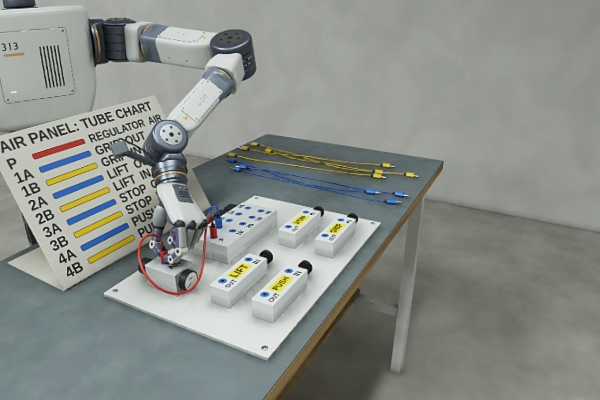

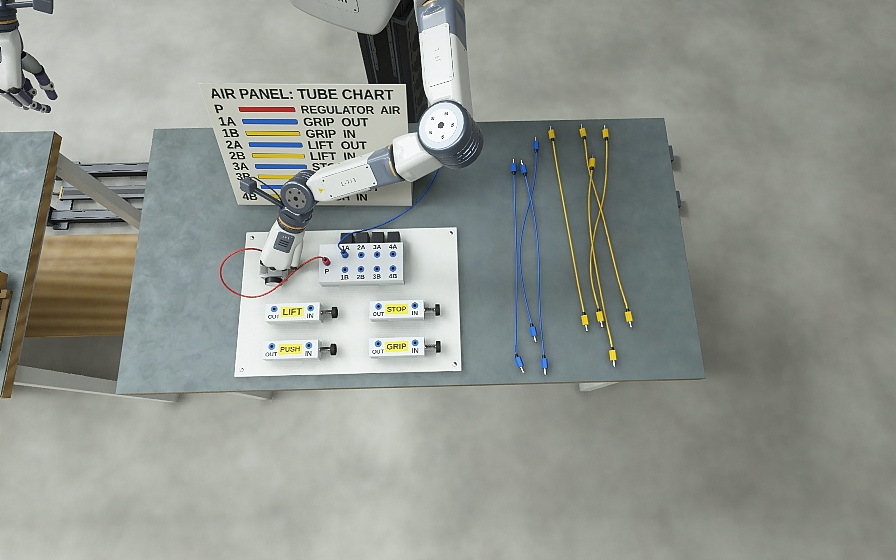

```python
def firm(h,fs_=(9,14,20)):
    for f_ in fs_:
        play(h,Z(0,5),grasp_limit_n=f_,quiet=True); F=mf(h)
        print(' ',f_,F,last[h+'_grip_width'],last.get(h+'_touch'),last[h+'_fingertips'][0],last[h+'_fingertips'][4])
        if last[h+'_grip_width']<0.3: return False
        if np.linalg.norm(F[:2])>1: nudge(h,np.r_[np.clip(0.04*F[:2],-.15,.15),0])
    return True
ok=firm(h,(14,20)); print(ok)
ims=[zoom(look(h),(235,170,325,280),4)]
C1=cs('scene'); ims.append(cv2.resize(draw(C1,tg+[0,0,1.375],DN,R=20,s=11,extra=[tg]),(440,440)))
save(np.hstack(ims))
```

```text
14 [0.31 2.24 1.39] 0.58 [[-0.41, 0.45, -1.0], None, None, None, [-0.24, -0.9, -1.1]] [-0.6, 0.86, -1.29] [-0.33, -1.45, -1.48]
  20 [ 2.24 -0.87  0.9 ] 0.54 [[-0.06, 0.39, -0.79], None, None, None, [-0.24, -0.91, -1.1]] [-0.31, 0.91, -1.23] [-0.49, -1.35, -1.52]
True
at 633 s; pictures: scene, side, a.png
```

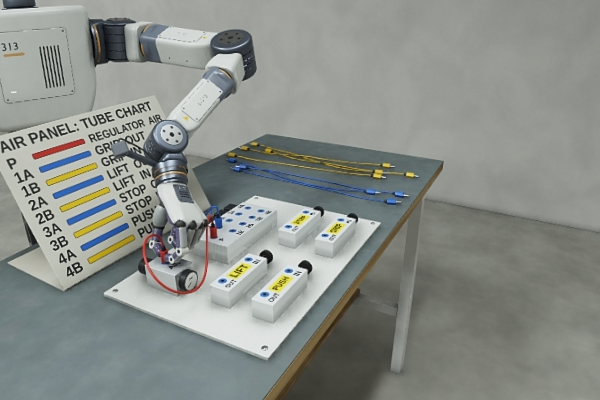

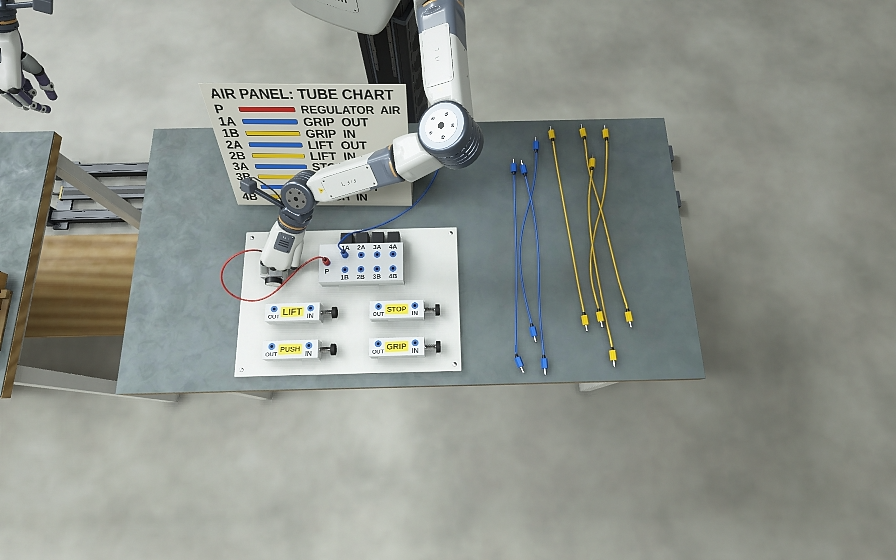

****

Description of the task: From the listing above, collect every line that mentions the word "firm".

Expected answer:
def firm(h,fs_=(9,14,20)):
ok=firm(h,(14,20)); print(ok)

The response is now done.